Earlier this year, Luckbox reported that precious-metal miners had performed particularly well after the stock market bottomed during the 2008-2009 Financial Crisis. History has repeated itself as miners have shown undeniable strength since equities bottomed in March.
Since March 13, the VanEck Vectors Gold Miners ETF (GDX) is up 115%.
Historically, gold and silver share a very strong positive correlation (~0.88), which means it shouldn’t come as a surprise silver prices have increased steeply as well. iShares Silver Trust (SLV), one of the best-known exchange-traded funds (ETFs) in the silver universe, is up roughly 70% since March 20.
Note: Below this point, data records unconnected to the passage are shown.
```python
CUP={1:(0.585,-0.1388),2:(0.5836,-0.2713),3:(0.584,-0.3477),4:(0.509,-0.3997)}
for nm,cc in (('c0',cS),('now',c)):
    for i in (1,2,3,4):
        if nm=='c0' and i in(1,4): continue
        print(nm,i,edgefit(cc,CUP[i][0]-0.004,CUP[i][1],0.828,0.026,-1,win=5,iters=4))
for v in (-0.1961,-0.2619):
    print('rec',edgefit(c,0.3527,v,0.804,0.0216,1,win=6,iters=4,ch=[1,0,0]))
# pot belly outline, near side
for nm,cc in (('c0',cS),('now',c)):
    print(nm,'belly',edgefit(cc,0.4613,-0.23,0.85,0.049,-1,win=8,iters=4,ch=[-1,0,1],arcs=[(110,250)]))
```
Traders of commodities such as gold and silver often use specific metrics to analyze the relative value of two products from the same futures category. For precious metals traders, one metric often referenced is the Gold-Silver Ratio.
The Gold-Silver Ratio is calculated by dividing the price per ounce of gold by the price per ounce of silver. That shows how many ounces of silver are required to buy a single ounce of gold.
For example, at the start of 2019 gold was trading for roughly $1,283/ounce, and silver was trading for $15.70/ounce. That meant approximately 82 ounces of silver were required to purchase a single ounce of gold.
Last summer, the Gold-Silver Ratio climbed to a 30-year high, at about 93. But silver prices did catch up to gold, pushing the ratio back down to 80 by September 2019.
The action in the Gold-Silver Ratio has been much the same in 2020.
Gold rallied fiercely at the start of 2020, pushing the ratio near the top of its historical range—over 100. However, with silver catching up in recent months, the ratio has moderated and is now trading in the low 80s.
That pattern may be worth noting, for future reference.
Switching from quantitative to qualitative factors, the current rally in silver has been linked to a demand-supply development that affects silver more than gold.
Unlike gold, silver is used in manufacturing. In fact, silver is vital in the production of solar panels and communications equipment; both have grown prodigiously in the “digital economy.” An estimated 85% of the demand for silver comes from industrial sources.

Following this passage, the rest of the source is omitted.